В тишине потрескивал и шевелился огонь в камине. Молчаливый участник их беседы — двухсотлетний дом — слушал их, и если б он мог выразить свое отношение, он покачал бы головой. И никто не знал бы, с чем соглашаясь.
— Ну что ж, до свидания, — сказала Нора, поднимаясь, потягиваясь по-кошачьи и к сестре подходя проститься. Она ее обняла сзади за плечи, потерлась головою о голову. Доротея осталась спокойной.
— Я завтра еду рано-рано, и вас наверное не увижу. Клаус, прощай.

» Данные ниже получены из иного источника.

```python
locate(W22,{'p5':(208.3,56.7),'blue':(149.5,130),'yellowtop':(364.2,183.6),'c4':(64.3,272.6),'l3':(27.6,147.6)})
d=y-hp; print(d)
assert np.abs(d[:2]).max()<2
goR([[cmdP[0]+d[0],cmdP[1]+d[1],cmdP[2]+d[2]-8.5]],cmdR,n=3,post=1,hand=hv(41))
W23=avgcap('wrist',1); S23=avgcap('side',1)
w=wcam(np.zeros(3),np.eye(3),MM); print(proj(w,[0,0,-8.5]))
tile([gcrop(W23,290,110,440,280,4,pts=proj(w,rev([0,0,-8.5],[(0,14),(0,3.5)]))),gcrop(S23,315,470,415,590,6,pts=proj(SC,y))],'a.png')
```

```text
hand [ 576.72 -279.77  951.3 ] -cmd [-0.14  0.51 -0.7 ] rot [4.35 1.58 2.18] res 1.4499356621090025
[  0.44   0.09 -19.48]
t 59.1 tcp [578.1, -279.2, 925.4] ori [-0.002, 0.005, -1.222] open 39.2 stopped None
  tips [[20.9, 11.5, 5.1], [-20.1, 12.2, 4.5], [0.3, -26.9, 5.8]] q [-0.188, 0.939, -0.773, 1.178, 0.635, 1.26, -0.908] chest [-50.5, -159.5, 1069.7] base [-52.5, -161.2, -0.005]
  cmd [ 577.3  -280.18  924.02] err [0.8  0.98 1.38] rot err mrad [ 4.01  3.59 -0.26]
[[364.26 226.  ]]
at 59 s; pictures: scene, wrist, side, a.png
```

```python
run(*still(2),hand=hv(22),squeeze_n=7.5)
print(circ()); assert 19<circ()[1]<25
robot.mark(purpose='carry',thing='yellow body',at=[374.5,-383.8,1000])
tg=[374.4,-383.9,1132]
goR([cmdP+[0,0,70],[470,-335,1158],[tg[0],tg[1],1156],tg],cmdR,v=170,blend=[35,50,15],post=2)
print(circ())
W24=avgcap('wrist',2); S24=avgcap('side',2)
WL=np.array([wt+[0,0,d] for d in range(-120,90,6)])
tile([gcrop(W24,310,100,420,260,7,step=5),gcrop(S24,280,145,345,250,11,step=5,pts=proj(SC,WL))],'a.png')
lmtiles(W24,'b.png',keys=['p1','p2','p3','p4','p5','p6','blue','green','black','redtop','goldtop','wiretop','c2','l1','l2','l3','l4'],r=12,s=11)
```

Она подала ему руку и сжала его крепко, со значением, дважды.
— Если приедете в Рио — буду рада и счастлива. Вы бы там отдохнули: там люди другие, всё на виду, никакой психологии для догадливых. Ну, прощайте.
«Глупо, что мы расстаемся», — сказал себе Клаус, пожимая плечами. Он подошел к Доротее, повторяя жест Норы, обнял ее за плечи.
26
— А я уже надеялся, что Нора будет нам вместо… дочери, — сказал он с усмешкой, признавая нелепость подобной мечты, но и вынося на обсуждение частицу истины, в ней содержащуюся.
— Ты готовил ее себе в жену, — сказала Доротея. — И правда, она старше, но рядом со мною — подросток. Ах, она забыла свою ажанд'a. Отнеси ей, пожалуйста.
Предложение странное, подумал Клаус. Однако приятное. Похоже, он пешка — или фишка? — в игре. Но какой…
Следуя пояснению Доры, он поднялся на этаж и вышел на балюстраду библиотеки, полной мрака, которому противилась маленькая настольная лампочка у его закутка, где ему устроили постель, отсчитал третью дверь и вошел в нее, и оказался в коридоре, здесь кончавшемся тупиком. Нажимая на светящиеся кнопки, от чего загорались там или тут лампочки, он иногда протискивался между стеллажами с коробками, мебелью и, похоже было, картинами. В противоположном конце зиял, словно намалеванный, черный квадрат, но в нем нашлась лесенка. Он поднялся под самую крышу.